Final answer:
To determine the amount of precipitate formed when iron(III) chlorate reacts with sodium hydroxide, the moles of iron(III) chlorate must be calculated using its mass and molar mass, followed by a stoichiometric conversion to find the precipitate's mass.
Step-by-step explanation:
The student is tasked with determining the amount of precipitate formed when 110.00 grams of iron(III) chlorate is reacted with excess sodium hydroxide. To solve this problem, we must first write the balanced chemical equation for the reaction, then calculate the number of moles of iron(III) chlorate, followed by using stoichiometry to find the amount of precipitate formed.
Assuming the reaction is:
Fe(ClO3)3(aq) + 3NaOH(aq) → Fe(OH)3(s) + 3NaClO3(aq)

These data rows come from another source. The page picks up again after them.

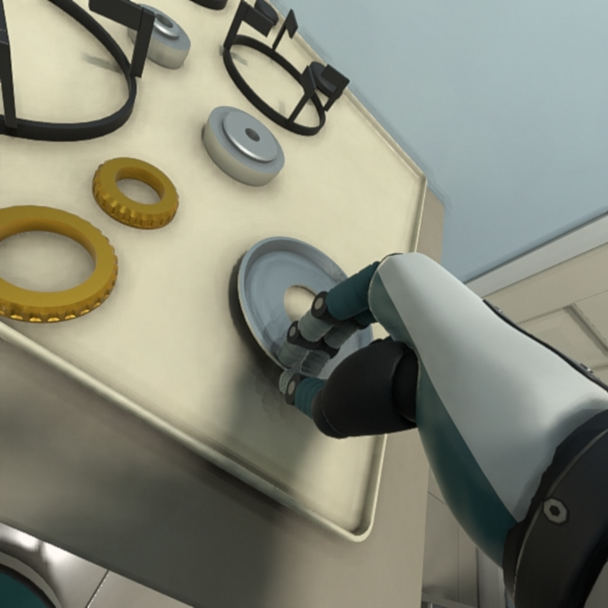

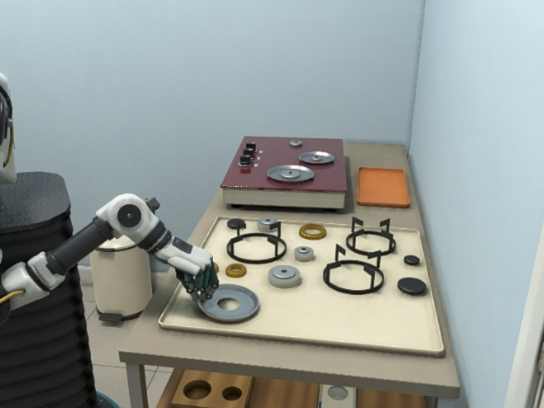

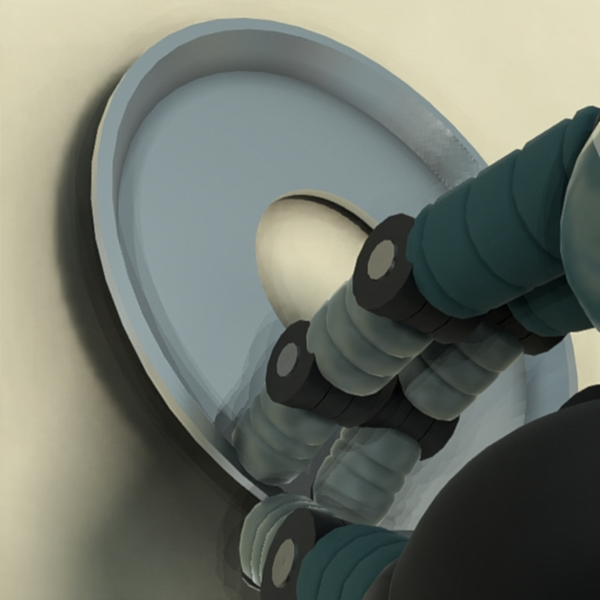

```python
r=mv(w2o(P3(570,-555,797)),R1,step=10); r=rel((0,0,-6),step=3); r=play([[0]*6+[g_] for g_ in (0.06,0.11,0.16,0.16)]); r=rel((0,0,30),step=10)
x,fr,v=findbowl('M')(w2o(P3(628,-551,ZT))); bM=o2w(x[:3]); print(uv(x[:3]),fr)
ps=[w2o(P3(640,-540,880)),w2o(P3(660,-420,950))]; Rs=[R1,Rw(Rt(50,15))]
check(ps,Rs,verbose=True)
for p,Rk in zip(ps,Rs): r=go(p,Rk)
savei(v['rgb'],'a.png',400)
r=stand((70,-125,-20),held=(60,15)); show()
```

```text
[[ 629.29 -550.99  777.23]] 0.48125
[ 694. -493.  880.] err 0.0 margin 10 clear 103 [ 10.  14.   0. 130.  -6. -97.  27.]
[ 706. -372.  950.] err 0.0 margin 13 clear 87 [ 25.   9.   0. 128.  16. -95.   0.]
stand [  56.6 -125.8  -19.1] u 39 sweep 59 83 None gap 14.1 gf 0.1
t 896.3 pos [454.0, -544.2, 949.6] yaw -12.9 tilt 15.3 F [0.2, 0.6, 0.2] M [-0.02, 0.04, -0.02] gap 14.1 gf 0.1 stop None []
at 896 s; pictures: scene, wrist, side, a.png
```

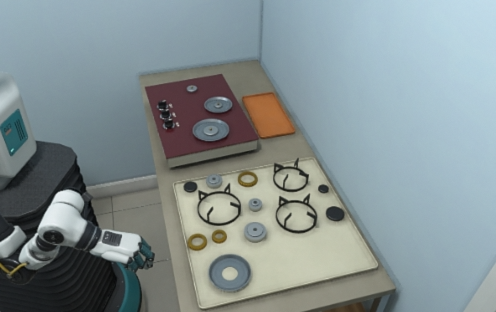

This reaction suggests that one mole of iron(III) chlorate reacts with three moles of sodium hydroxide to form one mole of iron(III) hydroxide as precipitate and three moles of sodium chlorate. Here's how you can calculate the precipitate:
- Determine the molar mass of iron(III) chlorate.
- Calculate the number of moles of iron(III) chlorate in 110.00 grams.
- Use the mole ratio from the balanced equation to find the moles of iron(III) hydroxide precipitate.
- Calculate the mass of precipitate using the molar mass of iron(III) hydroxide.
To determine if other solid products form from reactions with solute ions, solubility rules and reaction stoichiometry are applied. For example, mixing cesium bromide and lead (II) nitrate will produce lead (II) bromide precipitate as these two salts react to form an insoluble product. Similarly, the reaction between silver nitrate and sodium chloride yields a precipitate of silver chloride. The solubility of potential precipitates such as barium sulfate can be predicted by understanding solubility rules and calculating the reaction quotient Q in comparison to the solubility product constant Ksp.